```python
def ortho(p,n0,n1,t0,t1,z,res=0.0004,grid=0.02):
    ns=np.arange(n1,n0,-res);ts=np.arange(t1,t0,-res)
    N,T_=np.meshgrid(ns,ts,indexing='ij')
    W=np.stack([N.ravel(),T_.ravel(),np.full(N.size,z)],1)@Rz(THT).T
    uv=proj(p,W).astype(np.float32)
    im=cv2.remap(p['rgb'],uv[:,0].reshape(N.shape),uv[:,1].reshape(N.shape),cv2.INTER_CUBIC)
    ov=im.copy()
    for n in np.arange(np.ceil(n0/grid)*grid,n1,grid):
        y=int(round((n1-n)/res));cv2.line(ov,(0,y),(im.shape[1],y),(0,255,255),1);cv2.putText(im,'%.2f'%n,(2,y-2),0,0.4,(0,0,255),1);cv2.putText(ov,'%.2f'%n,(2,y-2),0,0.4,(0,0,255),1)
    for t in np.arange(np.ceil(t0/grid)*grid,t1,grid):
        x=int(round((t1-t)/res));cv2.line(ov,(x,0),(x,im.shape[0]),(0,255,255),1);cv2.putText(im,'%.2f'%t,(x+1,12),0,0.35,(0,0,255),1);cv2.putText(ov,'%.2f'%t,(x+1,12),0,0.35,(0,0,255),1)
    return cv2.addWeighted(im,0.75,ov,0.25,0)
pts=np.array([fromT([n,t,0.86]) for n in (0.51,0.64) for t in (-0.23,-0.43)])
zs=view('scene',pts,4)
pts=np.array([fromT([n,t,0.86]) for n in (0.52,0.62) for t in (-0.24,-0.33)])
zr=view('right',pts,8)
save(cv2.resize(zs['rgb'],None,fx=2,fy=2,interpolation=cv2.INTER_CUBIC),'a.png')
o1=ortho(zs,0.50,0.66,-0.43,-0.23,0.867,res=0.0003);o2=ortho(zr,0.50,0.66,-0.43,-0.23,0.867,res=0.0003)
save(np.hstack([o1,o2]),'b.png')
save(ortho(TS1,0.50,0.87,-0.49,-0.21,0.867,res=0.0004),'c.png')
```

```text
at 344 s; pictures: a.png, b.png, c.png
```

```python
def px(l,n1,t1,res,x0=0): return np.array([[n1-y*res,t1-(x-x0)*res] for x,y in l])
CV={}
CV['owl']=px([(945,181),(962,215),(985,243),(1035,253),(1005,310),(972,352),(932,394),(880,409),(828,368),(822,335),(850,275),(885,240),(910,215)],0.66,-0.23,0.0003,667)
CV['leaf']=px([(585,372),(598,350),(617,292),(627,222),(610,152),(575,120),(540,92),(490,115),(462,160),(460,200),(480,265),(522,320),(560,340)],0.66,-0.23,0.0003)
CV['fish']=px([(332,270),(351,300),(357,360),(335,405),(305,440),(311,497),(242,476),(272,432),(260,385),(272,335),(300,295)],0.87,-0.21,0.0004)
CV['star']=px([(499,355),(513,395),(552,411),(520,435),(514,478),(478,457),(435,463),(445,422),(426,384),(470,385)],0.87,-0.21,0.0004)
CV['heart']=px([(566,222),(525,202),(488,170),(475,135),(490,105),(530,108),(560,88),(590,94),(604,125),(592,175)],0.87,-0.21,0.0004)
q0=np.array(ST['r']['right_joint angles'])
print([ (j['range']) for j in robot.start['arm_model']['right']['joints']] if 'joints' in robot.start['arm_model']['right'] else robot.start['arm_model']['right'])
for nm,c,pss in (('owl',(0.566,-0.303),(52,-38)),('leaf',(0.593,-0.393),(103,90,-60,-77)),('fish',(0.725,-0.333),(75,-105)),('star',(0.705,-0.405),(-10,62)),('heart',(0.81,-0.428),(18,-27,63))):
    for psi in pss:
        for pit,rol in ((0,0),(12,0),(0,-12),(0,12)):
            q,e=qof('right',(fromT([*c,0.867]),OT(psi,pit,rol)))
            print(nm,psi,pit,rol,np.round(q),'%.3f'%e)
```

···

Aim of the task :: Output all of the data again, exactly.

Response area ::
```python
def ortho(p,n0,n1,t0,t1,z,res=0.0004,grid=0.02):
    ns=np.arange(n1,n0,-res);ts=np.arange(t1,t0,-res)
    N,T_=np.meshgrid(ns,ts,indexing='ij')
    W=np.stack([N.ravel(),T_.ravel(),np.full(N.size,z)],1)@Rz(THT).T
    uv=proj(p,W).astype(np.float32)
    im=cv2.remap(p['rgb'],uv[:,0].reshape(N.shape),uv[:,1].reshape(N.shape),cv2.INTER_CUBIC)
    ov=im.copy()
    for n in np.arange(np.ceil(n0/grid)*grid,n1,grid):
        y=int(round((n1-n)/res));cv2.line(ov,(0,y),(im.shape[1],y),(0,255,255),1);cv2.putText(im,'%.2f'%n,(2,y-2),0,0.4,(0,0,255),1);cv2.putText(ov,'%.2f'%n,(2,y-2),0,0.4,(0,0,255),1)
    for t in np.arange(np.ceil(t0/grid)*grid,t1,grid):
        x=int(round((t1-t)/res));cv2.line(ov,(x,0),(x,im.shape[0]),(0,255,255),1);cv2.putText(im,'%.2f'%t,(x+1,12),0,0.35,(0,0,255),1);cv2.putText(ov,'%.2f'%t,(x+1,12),0,0.35,(0,0,255),1)
    return cv2.addWeighted(im,0.75,ov,0.25,0)
pts=np.array([fromT([n,t,0.86]) for n in (0.51,0.64) for t in (-0.23,-0.43)])
zs=view('scene',pts,4)
pts=np.array([fromT([n,t,0.86]) for n in (0.52,0.62) for t in (-0.24,-0.33)])
zr=view('right',pts,8)
save(cv2.resize(zs['rgb'],None,fx=2,fy=2,interpolation=cv2.INTER_CUBIC),'a.png')
o1=ortho(zs,0.50,0.66,-0.43,-0.23,0.867,res=0.0003);o2=ortho(zr,0.50,0.66,-0.43,-0.23,0.867,res=0.0003)
save(np.hstack([o1,o2]),'b.png')
save(ortho(TS1,0.50,0.87,-0.49,-0.21,0.867,res=0.0004),'c.png')
```

```text
at 344 s; pictures: a.png, b.png, c.png
```

```python
def px(l,n1,t1,res,x0=0): return np.array([[n1-y*res,t1-(x-x0)*res] for x,y in l])
CV={}
CV['owl']=px([(945,181),(962,215),(985,243),(1035,253),(1005,310),(972,352),(932,394),(880,409),(828,368),(822,335),(850,275),(885,240),(910,215)],0.66,-0.23,0.0003,667)
CV['leaf']=px([(585,372),(598,350),(617,292),(627,222),(610,152),(575,120),(540,92),(490,115),(462,160),(460,200),(480,265),(522,320),(560,340)],0.66,-0.23,0.0003)
CV['fish']=px([(332,270),(351,300),(357,360),(335,405),(305,440),(311,497),(242,476),(272,432),(260,385),(272,335),(300,295)],0.87,-0.21,0.0004)
CV['star']=px([(499,355),(513,395),(552,411),(520,435),(514,478),(478,457),(435,463),(445,422),(426,384),(470,385)],0.87,-0.21,0.0004)
CV['heart']=px([(566,222),(525,202),(488,170),(475,135),(490,105),(530,108),(560,88),(590,94),(604,125),(592,175)],0.87,-0.21,0.0004)
q0=np.array(ST['r']['right_joint angles'])
print([ (j['range']) for j in robot.start['arm_model']['right']['joints']] if 'joints' in robot.start['arm_model']['right'] else robot.start['arm_model']['right'])
for nm,c,pss in (('owl',(0.566,-0.303),(52,-38)),('leaf',(0.593,-0.393),(103,90,-60,-77)),('fish',(0.725,-0.333),(75,-105)),('star',(0.705,-0.405),(-10,62)),('heart',(0.81,-0.428),(18,-27,63))):
    for psi in pss:
        for pit,rol in ((0,0),(12,0),(0,-12),(0,12)):
            q,e=qof('right',(fromT([*c,0.867]),OT(psi,pit,rol)))
            print(nm,psi,pit,rol,np.round(q),'%.3f'%e)
```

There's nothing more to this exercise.